Assim, uma rede se caracteriza por sua heterogeneidade, tem múltiplas entradas, é a multiplicidade substantiva, a determinação é um gradiente, espaço e tempo são efeitos das suas tramas, a causalidade nela é reversível, e ela é caracterizada por subconjuntos restritos marcados por fortes relações de interferência entre eles. Numa palavra, na rede, “a complexidade já não é um obstáculo ao conhecimento, ou, pior, um juízo descritivo, é o melhor dos adjuvantes do saber”[10]. Uma ontologia em rede é o que Serres[11] nos propõe quando fala de uma filosofia das ciências.
Em seus trabalhos, Serres mostra como essa rede agita as ciências, desestabilizando seus domínios, fazendo-as derivar. Com um estilo muito singular[12] - talvez um estilo e uma escrita também em rede - ele descreve as fortunas e desventuras que as ciências humanas sofreram quando foram atravessadas por métodos e questões oriundos de outros domínios. Da história das religiões à lingüística, os objetos de estudo eram submetidos a uma estratégia de investigação que constava de seis pontos principais: “o tratamento por subconjuntos, o evidenciamento de elementos, o reconhecimento de operações simples e gerais, uma álgebra combinatória, a construção de modelos e a demonstração de invariâncias ou de estabilidades pela variação dos modelos”[13]. As ciências humanas estavam implicadas num paradigma cujo sentido geral era o de buscar uma invariância, uma mathesis universalis. O estruturalismo é, para Serres, a transformação desse paradigma num sistema cujo sentido geral é designado por um “conjunto que compreende elementos e [é] munido de uma ou de várias operações, invariantes de modelo a modelo.”[14] Esse paradigma funcionava como fio condutor, que em sua simplicidade, recobria todo o espaço do saber. Por meio desse canal, era criado uma espécie de repertório comum a partir do qual todos os estudiosos em ciências podiam se compreender.

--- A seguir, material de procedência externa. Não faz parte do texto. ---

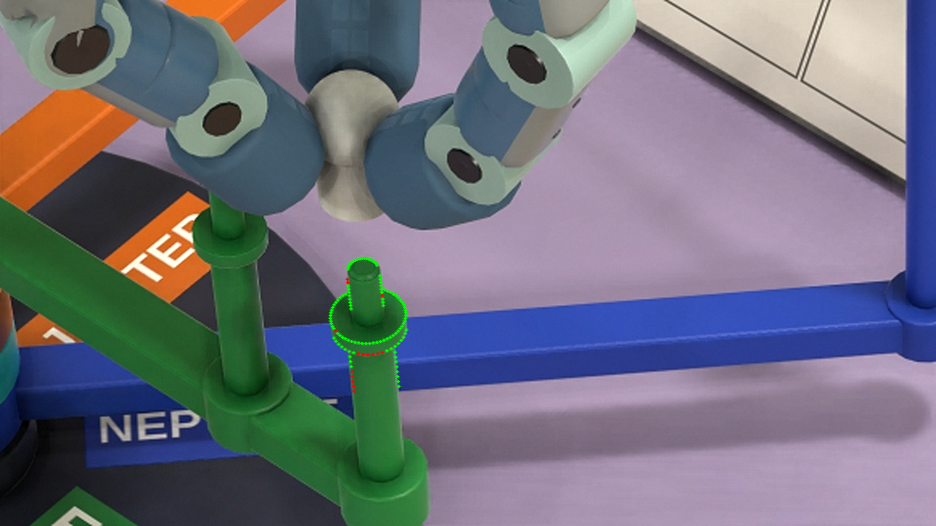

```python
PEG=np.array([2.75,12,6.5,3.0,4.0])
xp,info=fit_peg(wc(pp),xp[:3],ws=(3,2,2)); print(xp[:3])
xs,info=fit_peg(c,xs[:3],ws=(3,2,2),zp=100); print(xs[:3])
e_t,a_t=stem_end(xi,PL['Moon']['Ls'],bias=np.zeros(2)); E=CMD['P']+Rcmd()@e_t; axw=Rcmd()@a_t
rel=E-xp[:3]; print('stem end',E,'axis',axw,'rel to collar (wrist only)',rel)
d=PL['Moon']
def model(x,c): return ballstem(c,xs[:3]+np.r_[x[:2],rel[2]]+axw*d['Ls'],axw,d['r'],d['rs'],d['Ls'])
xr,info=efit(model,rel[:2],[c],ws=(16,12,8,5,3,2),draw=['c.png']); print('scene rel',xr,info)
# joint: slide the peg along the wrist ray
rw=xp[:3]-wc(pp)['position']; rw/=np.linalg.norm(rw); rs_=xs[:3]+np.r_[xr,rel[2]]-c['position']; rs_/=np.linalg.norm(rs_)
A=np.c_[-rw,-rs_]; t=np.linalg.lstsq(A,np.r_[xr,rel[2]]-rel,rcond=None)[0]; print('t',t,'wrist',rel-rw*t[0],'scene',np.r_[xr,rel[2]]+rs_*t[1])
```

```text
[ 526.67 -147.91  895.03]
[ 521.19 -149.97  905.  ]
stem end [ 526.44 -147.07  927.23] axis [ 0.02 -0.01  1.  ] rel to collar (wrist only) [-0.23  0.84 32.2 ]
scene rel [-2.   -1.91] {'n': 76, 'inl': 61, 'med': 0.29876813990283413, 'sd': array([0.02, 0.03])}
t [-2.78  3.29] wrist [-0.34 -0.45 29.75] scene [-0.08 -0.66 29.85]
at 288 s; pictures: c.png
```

Partindo da noção de rede, a filosofia de Serres constitui-se como uma revisão da modernidade[15]. Serres situa a filosofia centrada na imagem do sujeito legislador, filosofia inaugurada, segundo ele, na era cartesiana, como uma filosofia subjacente e comum ao empreendimento industrial ou à noção de uma ciência desinteressada. Nesse âmbito, a relação da razão com os objetos se resume à dominação e à propriedade. “A palavra-chave de Descartes resume-se na aplicação ao conhecimento científico e às intervenções técnicas do direito de propriedade, individual ou coletivo.”[16] O império dessa filosofia tem como conseqüência a perda do mundo, porque sob o seu império a natureza se reduz à natureza humana, em última instância, à razão humana.[17] Em resumo, a filosofia cartesiana promove o esquecimento do mundo em favor da razão humana. Assim, a concepção de ciência moderna é marcada por um princípio de exclusão do mundo, isto é, o mundo e a natureza são dominados por uma razão que lhe impõe suas leis, suas regras, os seus códigos. No entanto, a partir de dois focos principais, uma grave crise se abate sobre essa concepção de ciência: o primeiro com a termodinâmica e, o segundo, com as reações da natureza às intervenções da razão.

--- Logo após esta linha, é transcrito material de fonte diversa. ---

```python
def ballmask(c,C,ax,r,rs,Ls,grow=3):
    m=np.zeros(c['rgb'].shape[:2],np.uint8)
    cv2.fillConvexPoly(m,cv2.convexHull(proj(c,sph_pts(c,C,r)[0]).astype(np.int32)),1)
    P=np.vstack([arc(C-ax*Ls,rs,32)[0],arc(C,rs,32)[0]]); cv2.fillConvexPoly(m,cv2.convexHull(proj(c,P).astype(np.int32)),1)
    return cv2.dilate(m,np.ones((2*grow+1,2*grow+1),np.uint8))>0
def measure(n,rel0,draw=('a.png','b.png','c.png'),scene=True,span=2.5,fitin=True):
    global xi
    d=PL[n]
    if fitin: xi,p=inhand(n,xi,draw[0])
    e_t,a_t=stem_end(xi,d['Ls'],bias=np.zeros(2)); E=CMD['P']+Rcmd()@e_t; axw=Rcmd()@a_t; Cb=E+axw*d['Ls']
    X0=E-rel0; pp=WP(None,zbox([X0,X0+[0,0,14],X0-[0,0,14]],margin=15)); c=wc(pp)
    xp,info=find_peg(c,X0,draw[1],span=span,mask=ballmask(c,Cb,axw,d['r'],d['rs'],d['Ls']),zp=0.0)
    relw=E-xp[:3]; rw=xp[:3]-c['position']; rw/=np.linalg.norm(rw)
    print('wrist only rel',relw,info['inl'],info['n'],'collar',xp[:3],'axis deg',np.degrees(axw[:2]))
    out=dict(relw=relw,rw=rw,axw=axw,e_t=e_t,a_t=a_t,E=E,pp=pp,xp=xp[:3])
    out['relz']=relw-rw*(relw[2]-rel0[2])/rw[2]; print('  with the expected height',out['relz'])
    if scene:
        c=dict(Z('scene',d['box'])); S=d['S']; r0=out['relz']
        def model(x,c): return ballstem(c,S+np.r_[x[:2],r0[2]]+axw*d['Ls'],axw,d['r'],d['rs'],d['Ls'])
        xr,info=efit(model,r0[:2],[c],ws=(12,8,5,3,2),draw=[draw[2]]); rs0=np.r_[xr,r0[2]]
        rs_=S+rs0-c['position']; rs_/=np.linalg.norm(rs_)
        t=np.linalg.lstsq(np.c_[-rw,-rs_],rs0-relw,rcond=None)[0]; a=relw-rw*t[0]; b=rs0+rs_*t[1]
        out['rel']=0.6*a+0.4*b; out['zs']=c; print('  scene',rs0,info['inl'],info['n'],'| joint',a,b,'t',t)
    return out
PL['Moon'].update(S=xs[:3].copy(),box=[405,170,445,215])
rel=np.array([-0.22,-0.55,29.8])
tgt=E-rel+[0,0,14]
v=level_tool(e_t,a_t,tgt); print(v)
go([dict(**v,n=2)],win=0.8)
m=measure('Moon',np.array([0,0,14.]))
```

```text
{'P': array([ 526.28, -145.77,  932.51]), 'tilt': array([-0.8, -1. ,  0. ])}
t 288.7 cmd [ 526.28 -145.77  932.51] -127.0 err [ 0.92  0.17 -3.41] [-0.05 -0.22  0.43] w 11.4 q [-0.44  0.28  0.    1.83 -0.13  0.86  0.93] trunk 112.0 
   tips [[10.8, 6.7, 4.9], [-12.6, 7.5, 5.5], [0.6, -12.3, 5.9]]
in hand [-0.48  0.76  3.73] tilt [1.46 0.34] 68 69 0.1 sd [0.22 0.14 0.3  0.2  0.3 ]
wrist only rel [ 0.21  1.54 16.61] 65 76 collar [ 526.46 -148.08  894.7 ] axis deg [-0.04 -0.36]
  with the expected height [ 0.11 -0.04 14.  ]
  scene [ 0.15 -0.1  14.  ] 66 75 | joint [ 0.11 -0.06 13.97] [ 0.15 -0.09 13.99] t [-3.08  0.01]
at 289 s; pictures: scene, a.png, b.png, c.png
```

Em primeiro lugar, um imprevisto entrou em cena no século XIX: o calor. A termodinâmica foi certamente apropriada num acordo com o senso comum, o que fazia com que a diferença por ela atestada fosse tomada como uma diferença reduzida, anulada, controlada. Mas Serres resgata o sentido ontológico da noção de calor e considera o fogo como um acontecimento que coloca em evidência a potência da diferença: “o calor modifica as condições da matéria, perturba os edifícios moleculares, pesquisa o interior das coisas e o altera. O calor é anticartesiano e, para dizer tudo, antipositivista...”[18]. Sob o efeito do fogo, as coisas não permanecem intactas. O fogo afirma a transformação do objeto, mais do que o seu deslocamento num espaço homogêneo. A potência do fogo atravessa o saber, agitando-o do interior, afirmando o vigor da diferença. “Do mundo relógio passa-se ao mundo forno”[19]. O real é diferença, e não mecanismo, e o objeto do saber só pode ser entendido por sua multiplicidade, sua variação. As ciências entram em crise, o fogo agita do interior as classificações estabelecidas, as estruturas fechadas, as invariâncias.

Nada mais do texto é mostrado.